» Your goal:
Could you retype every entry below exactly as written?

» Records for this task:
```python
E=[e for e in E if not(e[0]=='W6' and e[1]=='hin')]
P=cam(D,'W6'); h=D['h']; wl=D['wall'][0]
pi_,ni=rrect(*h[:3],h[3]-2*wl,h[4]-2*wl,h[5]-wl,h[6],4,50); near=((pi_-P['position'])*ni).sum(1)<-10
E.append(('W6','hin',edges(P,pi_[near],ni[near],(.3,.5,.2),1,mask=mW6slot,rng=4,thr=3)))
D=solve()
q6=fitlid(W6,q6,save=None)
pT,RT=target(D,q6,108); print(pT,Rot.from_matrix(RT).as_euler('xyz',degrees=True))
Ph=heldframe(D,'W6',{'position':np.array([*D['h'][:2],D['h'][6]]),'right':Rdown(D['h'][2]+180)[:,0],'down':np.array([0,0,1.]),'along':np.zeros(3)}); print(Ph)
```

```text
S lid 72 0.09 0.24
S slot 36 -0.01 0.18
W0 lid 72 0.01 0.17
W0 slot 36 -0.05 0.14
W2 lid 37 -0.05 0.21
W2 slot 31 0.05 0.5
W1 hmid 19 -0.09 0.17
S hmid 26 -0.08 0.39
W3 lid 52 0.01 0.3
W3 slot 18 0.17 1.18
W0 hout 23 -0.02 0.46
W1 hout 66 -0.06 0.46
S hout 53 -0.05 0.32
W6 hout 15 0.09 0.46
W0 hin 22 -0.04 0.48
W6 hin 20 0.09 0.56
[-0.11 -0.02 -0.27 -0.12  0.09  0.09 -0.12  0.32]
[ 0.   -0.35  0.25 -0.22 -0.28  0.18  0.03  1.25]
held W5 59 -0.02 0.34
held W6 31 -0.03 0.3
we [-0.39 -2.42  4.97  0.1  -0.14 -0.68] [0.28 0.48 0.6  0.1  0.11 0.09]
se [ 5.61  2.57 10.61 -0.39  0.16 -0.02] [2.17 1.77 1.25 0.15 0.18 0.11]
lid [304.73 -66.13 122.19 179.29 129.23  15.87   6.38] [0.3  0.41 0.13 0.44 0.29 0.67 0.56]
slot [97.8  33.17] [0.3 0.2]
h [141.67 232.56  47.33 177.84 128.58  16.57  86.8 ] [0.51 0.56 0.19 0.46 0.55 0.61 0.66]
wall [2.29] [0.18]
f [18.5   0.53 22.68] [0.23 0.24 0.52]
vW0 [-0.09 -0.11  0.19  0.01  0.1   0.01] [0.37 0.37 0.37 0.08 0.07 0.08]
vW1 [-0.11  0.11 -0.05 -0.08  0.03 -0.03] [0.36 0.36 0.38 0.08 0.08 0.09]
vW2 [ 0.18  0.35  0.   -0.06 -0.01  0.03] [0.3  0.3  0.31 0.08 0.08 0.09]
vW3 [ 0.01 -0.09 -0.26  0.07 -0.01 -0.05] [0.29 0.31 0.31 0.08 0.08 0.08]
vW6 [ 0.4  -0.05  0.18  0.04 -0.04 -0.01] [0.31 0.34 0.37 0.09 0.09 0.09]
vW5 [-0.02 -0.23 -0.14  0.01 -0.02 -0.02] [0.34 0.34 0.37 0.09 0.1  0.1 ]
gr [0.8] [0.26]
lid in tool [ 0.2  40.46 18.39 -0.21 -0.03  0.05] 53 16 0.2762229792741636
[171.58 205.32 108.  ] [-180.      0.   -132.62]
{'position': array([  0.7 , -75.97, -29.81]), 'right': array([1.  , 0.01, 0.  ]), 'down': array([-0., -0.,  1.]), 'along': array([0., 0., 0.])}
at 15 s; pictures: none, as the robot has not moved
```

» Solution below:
```python
E=[e for e in E if not(e[0]=='W6' and e[1]=='hin')]
P=cam(D,'W6'); h=D['h']; wl=D['wall'][0]
pi_,ni=rrect(*h[:3],h[3]-2*wl,h[4]-2*wl,h[5]-wl,h[6],4,50); near=((pi_-P['position'])*ni).sum(1)<-10
E.append(('W6','hin',edges(P,pi_[near],ni[near],(.3,.5,.2),1,mask=mW6slot,rng=4,thr=3)))
D=solve()
q6=fitlid(W6,q6,save=None)
pT,RT=target(D,q6,108); print(pT,Rot.from_matrix(RT).as_euler('xyz',degrees=True))
Ph=heldframe(D,'W6',{'position':np.array([*D['h'][:2],D['h'][6]]),'right':Rdown(D['h'][2]+180)[:,0],'down':np.array([0,0,1.]),'along':np.zeros(3)}); print(Ph)
```

```text
S lid 72 0.09 0.24
S slot 36 -0.01 0.18
W0 lid 72 0.01 0.17
W0 slot 36 -0.05 0.14
W2 lid 37 -0.05 0.21
W2 slot 31 0.05 0.5
W1 hmid 19 -0.09 0.17
S hmid 26 -0.08 0.39
W3 lid 52 0.01 0.3
W3 slot 18 0.17 1.18
W0 hout 23 -0.02 0.46
W1 hout 66 -0.06 0.46
S hout 53 -0.05 0.32
W6 hout 15 0.09 0.46
W0 hin 22 -0.04 0.48
W6 hin 20 0.09 0.56
[-0.11 -0.02 -0.27 -0.12  0.09  0.09 -0.12  0.32]
[ 0.   -0.35  0.25 -0.22 -0.28  0.18  0.03  1.25]
held W5 59 -0.02 0.34
held W6 31 -0.03 0.3
we [-0.39 -2.42  4.97  0.1  -0.14 -0.68] [0.28 0.48 0.6  0.1  0.11 0.09]
se [ 5.61  2.57 10.61 -0.39  0.16 -0.02] [2.17 1.77 1.25 0.15 0.18 0.11]
lid [304.73 -66.13 122.19 179.29 129.23  15.87   6.38] [0.3  0.41 0.13 0.44 0.29 0.67 0.56]
slot [97.8  33.17] [0.3 0.2]
h [141.67 232.56  47.33 177.84 128.58  16.57  86.8 ] [0.51 0.56 0.19 0.46 0.55 0.61 0.66]
wall [2.29] [0.18]
f [18.5   0.53 22.68] [0.23 0.24 0.52]
vW0 [-0.09 -0.11  0.19  0.01  0.1   0.01] [0.37 0.37 0.37 0.08 0.07 0.08]
vW1 [-0.11  0.11 -0.05 -0.08  0.03 -0.03] [0.36 0.36 0.38 0.08 0.08 0.09]
vW2 [ 0.18  0.35  0.   -0.06 -0.01  0.03] [0.3  0.3  0.31 0.08 0.08 0.09]
vW3 [ 0.01 -0.09 -0.26  0.07 -0.01 -0.05] [0.29 0.31 0.31 0.08 0.08 0.08]
vW6 [ 0.4  -0.05  0.18  0.04 -0.04 -0.01] [0.31 0.34 0.37 0.09 0.09 0.09]
vW5 [-0.02 -0.23 -0.14  0.01 -0.02 -0.02] [0.34 0.34 0.37 0.09 0.1  0.1 ]
gr [0.8] [0.26]
lid in tool [ 0.2  40.46 18.39 -0.21 -0.03  0.05] 53 16 0.2762229792741636
[171.58 205.32 108.  ] [-180.      0.   -132.62]
{'position': array([  0.7 , -75.97, -29.81]), 'right': array([1.  , 0.01, 0.  ]), 'down': array([-0., -0.,  1.]), 'along': array([0., 0., 0.])}
at 15 s; pictures: none, as the robot has not moved
```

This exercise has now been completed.